Sant Jordi, 07817 – Ibiza
España
Opening: Friday, July 11th · 7 PM to 11 PM
On view until September 9th
Marta de la Fuente offers a precise and empathetic look at a contemporary search for meaning. She uses tarot not as a mystical object, but as a symbolic structure that reveals a shared human need: to understand oneself and the world. Through a series of works that function as records of this practice, the artist explores card reading as an emotional, narrative, and performative space where desires, identities, and possible futures are projected.
Far from treating tarot as a predictive mechanism, here it is observed in its deeper function: as a tool for interpretation and social ritual. It's a symbolic mirror where the tarot reader, the card, or the scene gives words and images to what we sometimes can't articulate. It's also a place where the urgency to recognize oneself in something—a calming sign, a story that restores some control, or guidance—is expressed without filters.

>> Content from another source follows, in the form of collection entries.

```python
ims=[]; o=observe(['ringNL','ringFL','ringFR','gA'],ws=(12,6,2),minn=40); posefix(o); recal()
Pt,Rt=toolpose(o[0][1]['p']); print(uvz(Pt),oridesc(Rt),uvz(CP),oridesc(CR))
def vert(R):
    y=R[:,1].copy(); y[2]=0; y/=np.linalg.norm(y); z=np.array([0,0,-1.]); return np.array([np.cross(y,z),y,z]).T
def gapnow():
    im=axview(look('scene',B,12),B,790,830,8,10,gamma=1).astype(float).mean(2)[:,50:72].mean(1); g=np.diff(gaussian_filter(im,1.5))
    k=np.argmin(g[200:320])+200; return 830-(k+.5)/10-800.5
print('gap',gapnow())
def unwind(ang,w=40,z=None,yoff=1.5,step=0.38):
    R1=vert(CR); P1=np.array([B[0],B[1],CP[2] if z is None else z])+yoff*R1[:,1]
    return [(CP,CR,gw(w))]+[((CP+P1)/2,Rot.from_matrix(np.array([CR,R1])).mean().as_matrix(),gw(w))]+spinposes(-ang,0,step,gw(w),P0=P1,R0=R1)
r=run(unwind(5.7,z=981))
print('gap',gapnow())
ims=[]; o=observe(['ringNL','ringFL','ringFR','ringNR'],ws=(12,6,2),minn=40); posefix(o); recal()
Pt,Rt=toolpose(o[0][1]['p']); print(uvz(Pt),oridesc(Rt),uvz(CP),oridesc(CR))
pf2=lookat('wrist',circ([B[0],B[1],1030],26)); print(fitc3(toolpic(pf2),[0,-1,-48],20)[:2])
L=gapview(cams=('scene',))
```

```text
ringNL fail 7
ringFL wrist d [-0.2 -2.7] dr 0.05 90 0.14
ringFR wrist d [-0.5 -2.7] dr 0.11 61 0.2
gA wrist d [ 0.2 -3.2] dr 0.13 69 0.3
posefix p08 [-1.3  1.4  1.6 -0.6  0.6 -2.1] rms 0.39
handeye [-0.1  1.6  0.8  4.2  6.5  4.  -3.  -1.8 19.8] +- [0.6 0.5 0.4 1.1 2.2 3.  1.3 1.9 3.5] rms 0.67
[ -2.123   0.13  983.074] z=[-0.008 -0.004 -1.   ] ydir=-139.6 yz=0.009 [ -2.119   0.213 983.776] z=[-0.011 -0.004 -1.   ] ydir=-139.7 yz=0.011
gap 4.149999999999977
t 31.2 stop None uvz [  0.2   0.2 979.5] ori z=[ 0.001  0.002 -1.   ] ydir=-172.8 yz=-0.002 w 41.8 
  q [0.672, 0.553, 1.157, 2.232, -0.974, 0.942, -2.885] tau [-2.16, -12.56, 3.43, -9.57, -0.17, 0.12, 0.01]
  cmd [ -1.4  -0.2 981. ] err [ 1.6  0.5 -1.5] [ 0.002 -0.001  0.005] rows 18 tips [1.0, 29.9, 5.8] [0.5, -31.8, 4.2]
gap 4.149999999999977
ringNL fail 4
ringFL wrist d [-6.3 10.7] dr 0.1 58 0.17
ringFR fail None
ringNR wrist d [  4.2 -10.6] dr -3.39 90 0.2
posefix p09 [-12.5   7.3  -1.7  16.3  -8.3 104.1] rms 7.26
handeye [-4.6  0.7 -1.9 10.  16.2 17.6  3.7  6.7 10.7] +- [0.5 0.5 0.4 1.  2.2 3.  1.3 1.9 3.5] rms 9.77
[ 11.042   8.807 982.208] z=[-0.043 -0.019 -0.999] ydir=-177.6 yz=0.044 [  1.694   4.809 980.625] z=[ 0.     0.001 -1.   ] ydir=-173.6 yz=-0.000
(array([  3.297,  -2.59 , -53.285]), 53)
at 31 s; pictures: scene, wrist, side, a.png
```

The artworks capture that instant when someone, out of their own need, grasps onto a narrative (real or imagined) and chooses to believe.
There's something raw, even uncomfortable, in how we surrender to these practices. An intense vulnerability manifests in gazes, exaggerated gestures, tense smiles, and anticipated sighs. These moments are portrayed without dramatization: an honest, sometimes satirical perspective that neither judges nor softens. It simply shows us as we are: human, fragile, vulnerable.
The exhibition also proposes a mutable reading: the pieces can be rotated, rearranged, and reshuffled. As in tarot, meaning lies in the relationship between elements, not in each isolated element. This random and combinatorial logic challenges the traditional exhibition format, suggesting that everything can hold meaning, if one wishes to find it.
The exhibition invites us to observe it as a collective language—one that blends aesthetics, anxiety, a desire for control, and a need for connection. It encourages us to look from a more complex perspective: that of someone who recognizes the beauty and honesty in wanting to know.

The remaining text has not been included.